ディーエイチシー(以下、DHC)は、“若返りの秘薬”と称される成分「プラセンタエキス」の効果を科学的に立証するため、約8年間にわたり研究を重ねてきた。その結果、DHCは「プラセンタエキス」に皮膚の若返りに役立つ有効成分があることを発見し、2025年3月8日の日本農芸化学会において、「プラセンタエキス」の若返り効果を発表した。なお、本研究が自然科学および臨床研究のあらゆる領域を対象とした世界最大級の学術誌『Scientific Reports』にて、“プラセンタエキスの新しい生物学的活性を報告した最初の研究”と掲載された。
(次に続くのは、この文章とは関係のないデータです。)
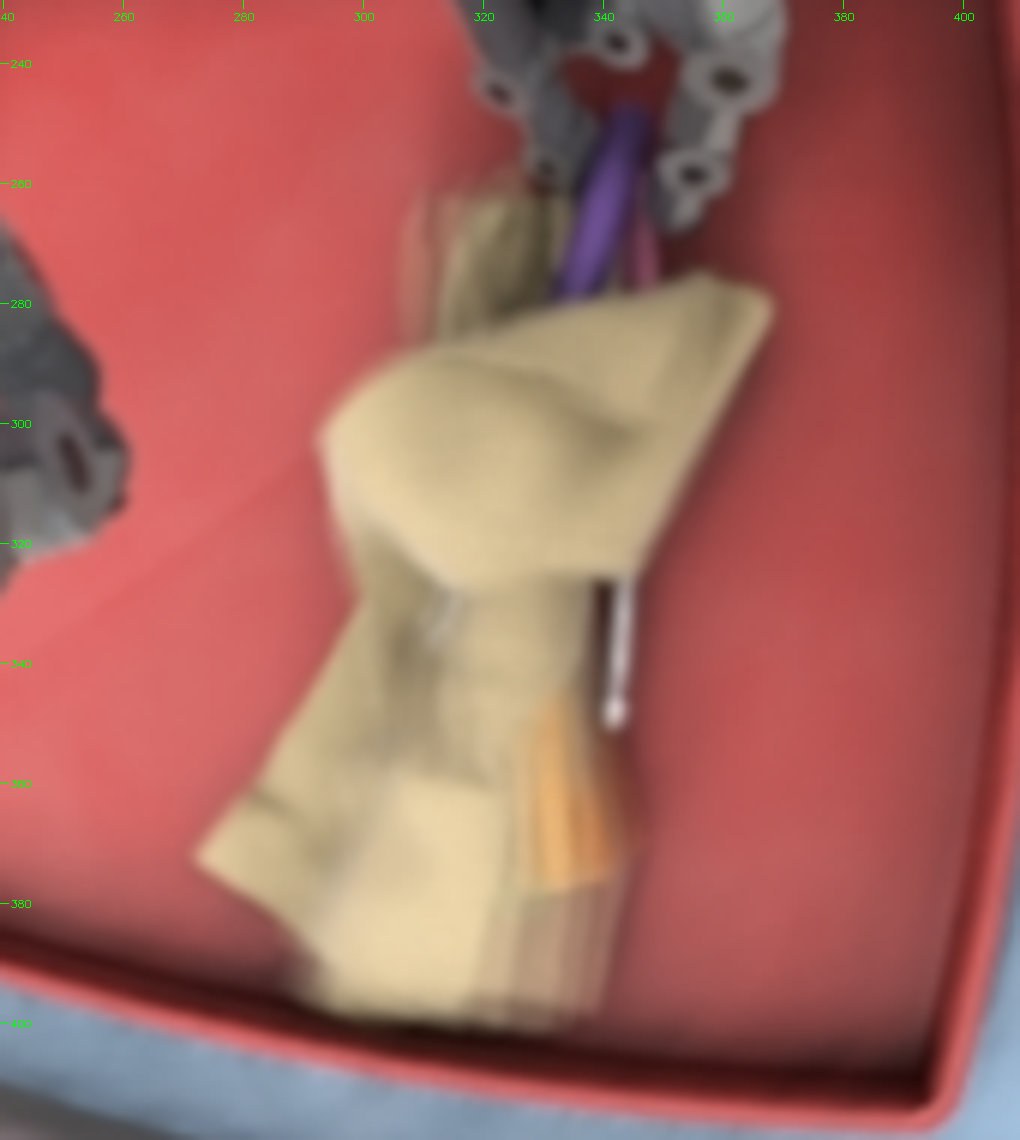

同社は、「プラセンタエキス」の若返り効果を科学的に立証したことにより、これからも安全・安心で、品質にこだわった商品とサービスを提供するため、美容と健康の分野に革新をもたらす研究を続けていくとしている。
プラセンタエキスは、主にブタ等哺乳類の胎盤から抽出した成分のことで、肌にハリと弾力を与える効果、肌の保湿力アップ、美白効果、しみ予防、抗酸化作用などのほか、疲労回復、更年期障害の改善にも期待できる。
■発表名
「豚胎盤抽出物は、ヒト表皮細胞の細胞内NADレベルを高める」
■研究期間
14年6月~22年11月
■研究背景
プラセンタエキスは、古くから“若返りの秘薬”として知られ、肌の保湿や弾力性向上などの効果から、化粧品や健康食品に広く使用されている。しかしながら、これまで科学的な効果は解明されていなかった。そこで同社は、プラセンタエキスの効果のメカニズムを明らかにするための研究を行った。

細胞培養試験の様子
■研究結果
①NAD増強効果の発見
NADとは「ニコチンアミドアデニンジヌクレオチド」のことで、細胞のエネルギー生産やさまざまな生命活動に不可欠な補酵素である。
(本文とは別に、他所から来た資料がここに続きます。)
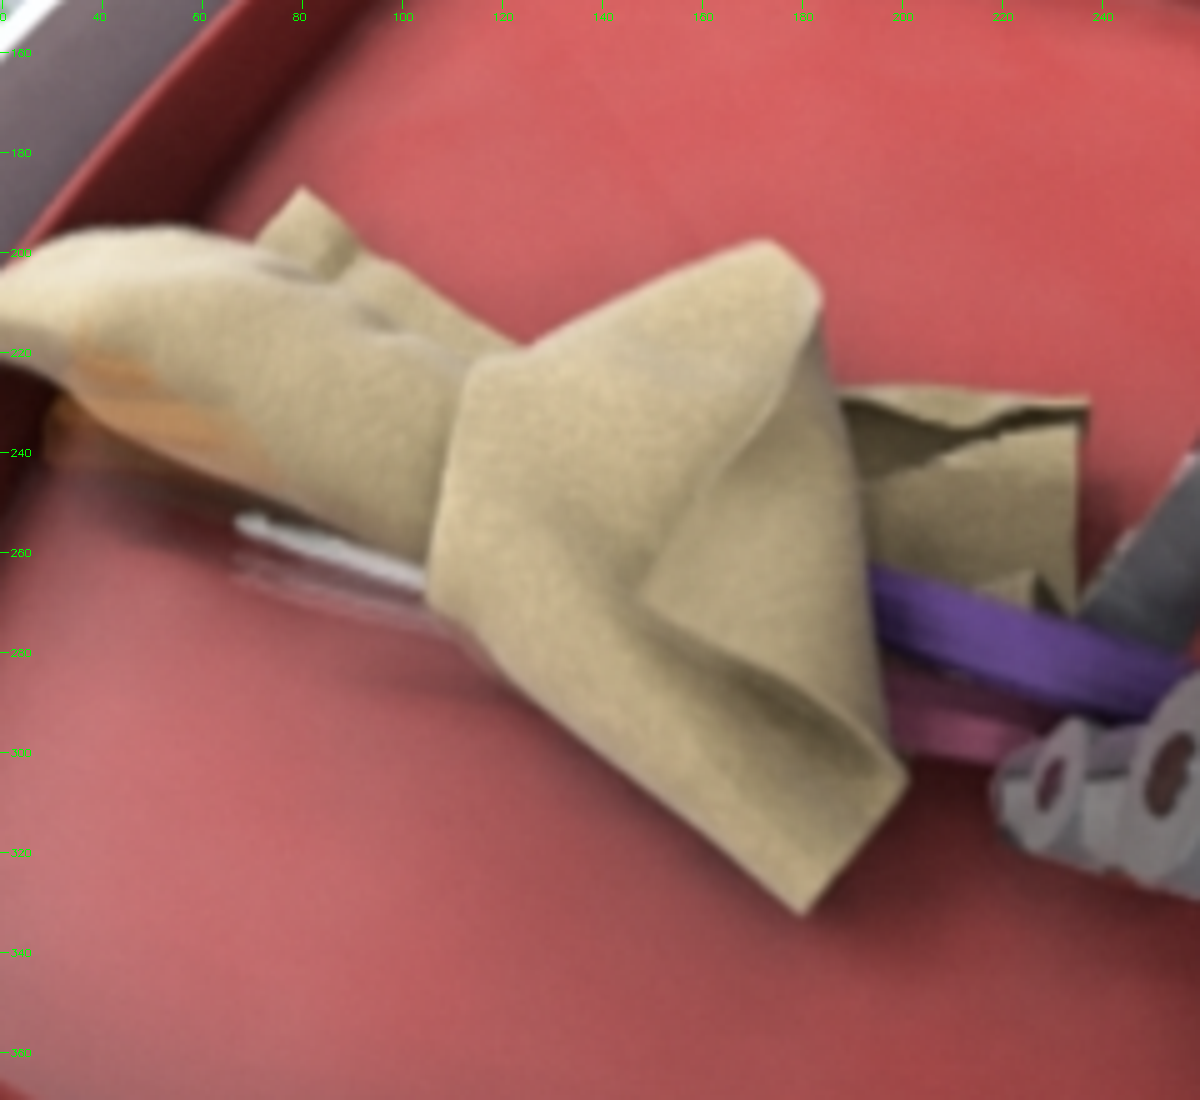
プラセンタエキスは、ヒト表皮細胞の細胞内NADレベルを濃度依存的に増加させた。また、プラセンタによる処理からわずか4時間後に、細胞内NADレベルの大幅な上昇が観察された。この結果により、プラセンタエキスは表皮細胞の細胞内NAD量を高めることでエネルギー産生を増強させる可能性が示唆された。この結果により、皮膚の若返りに役立つ成分であることが明らかになった。しかし、加齢とともにNADの量は減少し、健康問題を引き起こす可能性がある。そのため、体内のNADを適切に保つことが、健康的に歳を重ねるために重要だ。

左:細胞内NADレベルとプラセンタ濃度 右:細胞内NADレベルと処理時間
② 低分子成分の重要性/③皮膚への高親和性の可能性
半透膜を用いた液体中の溶質を分離する膜分離技術「限外ろ過」を使った予備検討により、上記の効果を持つプラセンタの有効成分が3kDa未満の低分子を含む画分に含まれていることが分かった。そこで、その画分をさらに逆相HPLC(高速液体クロマトグラフィーの一種で、主に疎水性の違いを利用して成分を分離する方法)を使って12の画分に分離し、唯一活性が見られた3の画分をLC-MS/MS(主に化学物質や生体試料の測定に用いられる高度な分析技術)を使って解析した結果、NMN(ニコチンアミドモノヌクレオチド。ビタミンB3の一種で、NADの前駆体として機能する成分)やNR(ニコチンアミドリボシド。ビタミンB3の一種で、NADの前駆体として機能する成分)が含まれていることが分かった。このことから、プラセンタに含まれているNMNやNRは皮脂への親和性が高く、プラセンタエキスは細胞内のNADレベルを高める有効成分である可能性が示唆された。

左:逆相HPLCを使い12の画分に分離
右:LC-MS/MSを使い解析した結果
この研究成果は、プラセンタエキスが細胞内NADを高めることで皮膚の若返りに役立つ成分であることを示唆している。低分子であるため、肌に吸収されやすく、小腸からもそのまま吸収される。そのため、製剤上の品質管理の向上や、より最適な提供方法が可能だ。同社は今回の研究成果を元に、皮膚のNADに着目した新たなアプローチの提案を目指していくとしている。